We were talked into a $15,000 wheelchair that Taylor was unable to use and we donated it shortly after purchasing it. We were convinced to give her a vaccine which landed her in the hospital for two weeks.
But through all the trials, tears and frustrations, we learned a lot about life and changed our views on a lot of things.
When Taylor was four, we started a charity called Bids for Kids. This was to benefit the Children’s Therapy Department at Mary Bridge Children’s hospital in Tacoma Washington.  This event has led to the raising of over $1 million dollars.  Even though we moved away in 2000, this event is still carried on by amazing group of women now The Jean Cunningham Orthopedic Guild. 
Over the years we have had the support of many friends and family. My best friend from college also a Pi Phi (Marylou Hill Ferry) has been with us along our journey.  Many of my sorority sisters live in different states but I continue to keep in touch and keep them informed of Taylor’s health.
Over the years our path has been made by Taylor, she shows us the way and we meet people because of her. She has been our teacher and it’s amazing the things you can learn from a child who can not walk or speak. But if you are ever so lucky to meet her or any child with special needs you will soon find out what I mean.

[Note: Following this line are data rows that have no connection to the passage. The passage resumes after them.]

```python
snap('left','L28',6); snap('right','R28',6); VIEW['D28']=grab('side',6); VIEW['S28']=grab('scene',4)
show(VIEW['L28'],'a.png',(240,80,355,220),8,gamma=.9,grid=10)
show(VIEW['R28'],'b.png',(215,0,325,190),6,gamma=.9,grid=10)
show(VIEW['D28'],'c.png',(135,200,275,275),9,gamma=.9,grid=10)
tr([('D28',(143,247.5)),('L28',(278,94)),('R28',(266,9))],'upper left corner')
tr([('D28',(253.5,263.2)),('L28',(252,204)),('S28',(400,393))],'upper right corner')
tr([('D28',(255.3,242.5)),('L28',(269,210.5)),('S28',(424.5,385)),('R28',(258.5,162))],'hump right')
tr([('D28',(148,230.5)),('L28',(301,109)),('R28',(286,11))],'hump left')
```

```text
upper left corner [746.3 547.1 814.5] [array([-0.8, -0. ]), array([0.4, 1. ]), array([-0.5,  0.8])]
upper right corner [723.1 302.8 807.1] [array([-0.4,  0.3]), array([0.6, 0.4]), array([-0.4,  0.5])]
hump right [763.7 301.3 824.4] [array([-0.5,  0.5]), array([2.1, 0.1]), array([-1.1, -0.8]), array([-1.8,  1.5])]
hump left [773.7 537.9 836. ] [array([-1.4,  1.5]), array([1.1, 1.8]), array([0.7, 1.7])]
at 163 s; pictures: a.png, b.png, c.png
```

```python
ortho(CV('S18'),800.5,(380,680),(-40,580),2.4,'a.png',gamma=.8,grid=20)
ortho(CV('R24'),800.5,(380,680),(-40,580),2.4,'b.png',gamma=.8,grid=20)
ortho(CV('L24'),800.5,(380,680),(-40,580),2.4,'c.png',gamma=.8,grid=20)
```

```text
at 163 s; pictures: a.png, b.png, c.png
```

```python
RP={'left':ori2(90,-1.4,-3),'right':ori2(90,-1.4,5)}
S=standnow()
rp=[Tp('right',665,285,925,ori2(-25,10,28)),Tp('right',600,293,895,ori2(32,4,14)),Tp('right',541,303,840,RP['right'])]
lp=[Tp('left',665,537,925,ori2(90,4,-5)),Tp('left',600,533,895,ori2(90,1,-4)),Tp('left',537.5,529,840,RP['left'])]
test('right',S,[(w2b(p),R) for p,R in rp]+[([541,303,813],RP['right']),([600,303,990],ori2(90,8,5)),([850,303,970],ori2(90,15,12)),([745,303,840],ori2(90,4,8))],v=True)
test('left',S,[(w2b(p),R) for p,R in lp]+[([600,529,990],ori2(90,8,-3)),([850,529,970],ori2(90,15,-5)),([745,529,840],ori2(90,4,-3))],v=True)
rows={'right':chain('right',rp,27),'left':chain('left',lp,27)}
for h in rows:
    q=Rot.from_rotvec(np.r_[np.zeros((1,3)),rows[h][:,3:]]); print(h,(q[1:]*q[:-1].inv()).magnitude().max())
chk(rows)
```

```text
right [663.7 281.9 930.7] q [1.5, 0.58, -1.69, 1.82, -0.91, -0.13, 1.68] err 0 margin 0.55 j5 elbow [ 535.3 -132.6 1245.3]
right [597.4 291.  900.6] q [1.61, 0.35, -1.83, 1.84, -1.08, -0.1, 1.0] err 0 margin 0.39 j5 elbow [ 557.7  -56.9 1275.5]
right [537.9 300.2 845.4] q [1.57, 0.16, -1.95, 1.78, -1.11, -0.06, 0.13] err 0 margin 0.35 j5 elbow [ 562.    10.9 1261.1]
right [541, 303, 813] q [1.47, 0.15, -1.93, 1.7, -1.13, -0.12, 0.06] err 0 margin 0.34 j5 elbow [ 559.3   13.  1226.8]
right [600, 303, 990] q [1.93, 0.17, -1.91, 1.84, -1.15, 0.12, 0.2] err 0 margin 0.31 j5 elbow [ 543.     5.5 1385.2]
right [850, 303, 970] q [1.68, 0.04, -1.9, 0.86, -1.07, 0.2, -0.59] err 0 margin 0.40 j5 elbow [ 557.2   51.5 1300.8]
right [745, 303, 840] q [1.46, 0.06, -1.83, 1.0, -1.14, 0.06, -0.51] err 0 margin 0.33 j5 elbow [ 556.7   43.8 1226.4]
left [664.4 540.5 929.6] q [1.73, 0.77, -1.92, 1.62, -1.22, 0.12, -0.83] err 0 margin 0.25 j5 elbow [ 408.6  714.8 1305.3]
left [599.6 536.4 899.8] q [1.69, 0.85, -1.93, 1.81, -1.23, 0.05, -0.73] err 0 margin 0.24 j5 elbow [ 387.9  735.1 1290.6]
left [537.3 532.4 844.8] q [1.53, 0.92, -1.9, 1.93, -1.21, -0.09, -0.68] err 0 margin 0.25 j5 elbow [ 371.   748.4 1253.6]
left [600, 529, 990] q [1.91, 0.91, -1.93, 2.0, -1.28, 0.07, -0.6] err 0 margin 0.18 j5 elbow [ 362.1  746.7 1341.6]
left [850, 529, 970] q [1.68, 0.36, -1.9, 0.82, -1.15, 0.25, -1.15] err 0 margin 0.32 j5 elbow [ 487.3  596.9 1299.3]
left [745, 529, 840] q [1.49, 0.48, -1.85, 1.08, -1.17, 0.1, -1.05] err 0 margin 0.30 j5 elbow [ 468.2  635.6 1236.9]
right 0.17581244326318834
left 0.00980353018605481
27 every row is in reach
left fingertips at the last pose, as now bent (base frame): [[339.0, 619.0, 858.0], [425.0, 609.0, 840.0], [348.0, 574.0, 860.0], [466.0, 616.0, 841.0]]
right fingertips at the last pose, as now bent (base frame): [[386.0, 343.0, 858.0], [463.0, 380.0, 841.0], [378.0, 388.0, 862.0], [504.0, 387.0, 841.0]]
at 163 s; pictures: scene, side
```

 We moved our family to California, although our business remains in Washington, for Taylor’s health and found that the best thing for her was dry air and sunshine (and it wasn’t too bad for the rest of the family either).
We learned that there are many families in similar or worse circumstances all over the country.  And there are many people and organizations that do wonderful things for this population.
I learned that I can administer shots, medicines, tube feedings and all the other techniques for taking care of Taylor that were completely foreign to me when she was born.
Taylor has taught us tremendous perspective.  So much that we found that my husband had a hidden talent, author!  He’s written a book called “Gaining Perspective, Lessons I’m learning from Taylor” (available on Amazon http://tinyurl.com/73lkk4f and for Kindle http://tinyurl.com/7bxv2jkand via his website www.taylorsperspective.com)
And we learned most of all, to trust our instincts when it comes to raising a daughter with special needs.  There is no handbook and each parent must forge their own path.  And to every parent that is given one of these very special people, you DO have the strength and the knowledge to do what’s right.  People often say we’re amazing for what we do with Taylor.  We do simply what needs to be done, and if faced with a similar situation, you could too.